Fig. 6: Schizophrenia polygenic risk predicts brain function and tracks PVALB expression.

a Genes were rank-ordered by cortical spatial correlation to SST and PVALB, then divided into 500-gene bins. MAGMA competitive gene set analysis revealed enrichment of polygenic risk for schizophrenia in the top PVALB (p = 0.022), but not the top SST (p = 0.51) set.

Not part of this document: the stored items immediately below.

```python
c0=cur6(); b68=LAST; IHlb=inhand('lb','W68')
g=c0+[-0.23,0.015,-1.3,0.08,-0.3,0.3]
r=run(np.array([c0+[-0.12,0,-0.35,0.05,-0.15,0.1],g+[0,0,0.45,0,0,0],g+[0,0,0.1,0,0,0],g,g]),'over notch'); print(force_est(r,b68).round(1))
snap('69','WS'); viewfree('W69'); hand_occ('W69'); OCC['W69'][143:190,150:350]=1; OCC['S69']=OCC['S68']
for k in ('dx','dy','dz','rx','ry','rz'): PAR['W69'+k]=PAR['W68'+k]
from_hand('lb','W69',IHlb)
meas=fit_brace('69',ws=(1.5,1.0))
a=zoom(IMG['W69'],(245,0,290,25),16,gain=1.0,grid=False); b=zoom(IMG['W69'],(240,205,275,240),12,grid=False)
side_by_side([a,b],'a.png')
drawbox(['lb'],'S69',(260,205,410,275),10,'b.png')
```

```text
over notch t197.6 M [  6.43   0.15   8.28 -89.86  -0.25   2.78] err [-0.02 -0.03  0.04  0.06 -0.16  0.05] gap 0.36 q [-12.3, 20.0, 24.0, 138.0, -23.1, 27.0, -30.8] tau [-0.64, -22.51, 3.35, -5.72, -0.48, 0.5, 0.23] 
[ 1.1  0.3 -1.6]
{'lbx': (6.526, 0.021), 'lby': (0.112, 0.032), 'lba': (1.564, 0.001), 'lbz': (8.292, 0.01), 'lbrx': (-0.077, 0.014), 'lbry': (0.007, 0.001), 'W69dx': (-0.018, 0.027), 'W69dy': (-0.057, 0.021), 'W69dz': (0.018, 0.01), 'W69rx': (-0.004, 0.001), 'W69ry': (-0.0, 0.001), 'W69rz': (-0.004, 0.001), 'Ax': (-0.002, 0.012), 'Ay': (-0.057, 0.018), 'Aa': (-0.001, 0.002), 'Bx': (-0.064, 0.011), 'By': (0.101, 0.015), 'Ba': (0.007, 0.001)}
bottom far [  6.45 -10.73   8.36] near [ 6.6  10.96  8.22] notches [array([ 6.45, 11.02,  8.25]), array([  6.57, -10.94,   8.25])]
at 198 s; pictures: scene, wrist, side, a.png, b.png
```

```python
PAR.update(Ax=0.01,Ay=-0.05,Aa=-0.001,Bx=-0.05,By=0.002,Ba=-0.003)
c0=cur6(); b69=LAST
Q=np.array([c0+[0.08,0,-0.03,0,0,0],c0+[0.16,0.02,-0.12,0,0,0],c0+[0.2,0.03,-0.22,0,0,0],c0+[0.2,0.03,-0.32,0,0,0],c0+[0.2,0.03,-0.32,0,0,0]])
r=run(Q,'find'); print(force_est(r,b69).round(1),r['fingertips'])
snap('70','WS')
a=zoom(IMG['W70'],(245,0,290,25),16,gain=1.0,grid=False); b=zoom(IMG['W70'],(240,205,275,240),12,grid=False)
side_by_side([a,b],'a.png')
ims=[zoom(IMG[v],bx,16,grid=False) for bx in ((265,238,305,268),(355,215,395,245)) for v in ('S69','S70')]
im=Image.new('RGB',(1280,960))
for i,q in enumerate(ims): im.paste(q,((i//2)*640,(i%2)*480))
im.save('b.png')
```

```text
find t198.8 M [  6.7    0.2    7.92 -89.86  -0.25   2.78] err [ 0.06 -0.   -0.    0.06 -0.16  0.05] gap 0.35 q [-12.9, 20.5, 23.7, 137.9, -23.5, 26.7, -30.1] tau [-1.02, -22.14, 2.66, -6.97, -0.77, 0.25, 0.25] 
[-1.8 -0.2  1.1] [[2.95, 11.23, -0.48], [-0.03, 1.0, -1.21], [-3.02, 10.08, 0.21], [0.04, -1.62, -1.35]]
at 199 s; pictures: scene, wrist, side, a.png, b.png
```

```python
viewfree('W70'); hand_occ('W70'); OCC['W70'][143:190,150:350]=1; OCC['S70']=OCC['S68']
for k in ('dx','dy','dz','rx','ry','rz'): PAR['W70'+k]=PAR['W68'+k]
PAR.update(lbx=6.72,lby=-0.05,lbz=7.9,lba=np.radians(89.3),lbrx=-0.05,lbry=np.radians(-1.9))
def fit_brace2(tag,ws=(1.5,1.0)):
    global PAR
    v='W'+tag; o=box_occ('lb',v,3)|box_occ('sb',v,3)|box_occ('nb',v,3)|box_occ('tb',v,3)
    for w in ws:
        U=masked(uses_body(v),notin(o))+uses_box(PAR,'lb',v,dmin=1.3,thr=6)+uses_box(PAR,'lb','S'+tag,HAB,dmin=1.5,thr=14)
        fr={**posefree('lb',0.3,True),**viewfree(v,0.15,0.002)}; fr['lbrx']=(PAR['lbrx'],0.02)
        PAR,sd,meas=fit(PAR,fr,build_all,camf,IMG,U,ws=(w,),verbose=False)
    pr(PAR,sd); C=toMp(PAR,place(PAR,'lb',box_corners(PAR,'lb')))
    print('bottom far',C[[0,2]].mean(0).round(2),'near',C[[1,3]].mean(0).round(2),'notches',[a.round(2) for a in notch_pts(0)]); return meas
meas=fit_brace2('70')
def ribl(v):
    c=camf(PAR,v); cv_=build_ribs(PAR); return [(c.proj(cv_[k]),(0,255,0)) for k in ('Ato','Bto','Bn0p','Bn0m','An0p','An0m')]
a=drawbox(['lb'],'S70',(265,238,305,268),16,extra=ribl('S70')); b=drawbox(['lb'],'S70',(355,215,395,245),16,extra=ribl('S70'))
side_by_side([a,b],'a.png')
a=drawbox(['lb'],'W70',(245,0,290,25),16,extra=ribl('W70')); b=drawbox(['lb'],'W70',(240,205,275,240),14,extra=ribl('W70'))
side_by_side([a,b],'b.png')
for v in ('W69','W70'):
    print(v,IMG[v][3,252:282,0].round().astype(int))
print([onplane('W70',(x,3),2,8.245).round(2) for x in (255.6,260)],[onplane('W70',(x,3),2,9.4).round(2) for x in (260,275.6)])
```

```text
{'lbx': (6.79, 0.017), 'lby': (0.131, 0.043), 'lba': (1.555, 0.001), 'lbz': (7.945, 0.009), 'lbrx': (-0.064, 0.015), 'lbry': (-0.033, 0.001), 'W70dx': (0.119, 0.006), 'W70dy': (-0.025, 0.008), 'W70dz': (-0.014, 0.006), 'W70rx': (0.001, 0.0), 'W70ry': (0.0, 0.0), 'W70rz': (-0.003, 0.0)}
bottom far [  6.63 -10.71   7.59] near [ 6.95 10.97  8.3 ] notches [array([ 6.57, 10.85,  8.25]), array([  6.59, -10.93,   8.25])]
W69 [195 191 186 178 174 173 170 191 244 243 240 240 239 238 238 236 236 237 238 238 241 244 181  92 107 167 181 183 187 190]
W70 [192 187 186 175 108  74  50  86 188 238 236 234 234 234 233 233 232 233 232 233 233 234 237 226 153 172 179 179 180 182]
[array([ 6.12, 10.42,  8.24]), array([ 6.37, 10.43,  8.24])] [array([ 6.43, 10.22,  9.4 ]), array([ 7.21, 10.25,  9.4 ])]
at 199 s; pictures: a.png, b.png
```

Enrichment decreased across ordered bins for PVALB (Spearman’s r_s = −0.48, p = 0.03) but not for SST (Spearman’s r_s = −0.001, p = 0.51). b Schizophrenia polygenic risk negatively predicts RSFA within the visual (q_1.0 = 0.04) cluster, as well as somato/motor (q_1.0 = 0.08) and prefrontal (q_1.0 = 0.10) clusters at trend-levels (corrected for multiple-comparisons). c Parcel-wise prediction of RSFA by the schizophrenia PRS negatively correlated with cortical expression of PVALB (Pearson’s r = −0.33, p = 3.1e−10), which was also significant relative to all genes (PVALB = 145/17,448, AUC = 0.008). d Across all deconvolved cell type distributions, PVALB was the most negatively correlated to cortical SCZ-RSFA effects (frontal cortex: Pearson’s r(337) = −0.36, p = 9.5e−12; visual cortex: Pearson’s r(337) = −0.26, p = 9.0e−7). SCZ = schizophrenia; PRS = polygenic risk score; RSFA = resting state functional amplitude. *q ≤ 0.05. Error bars = standard error.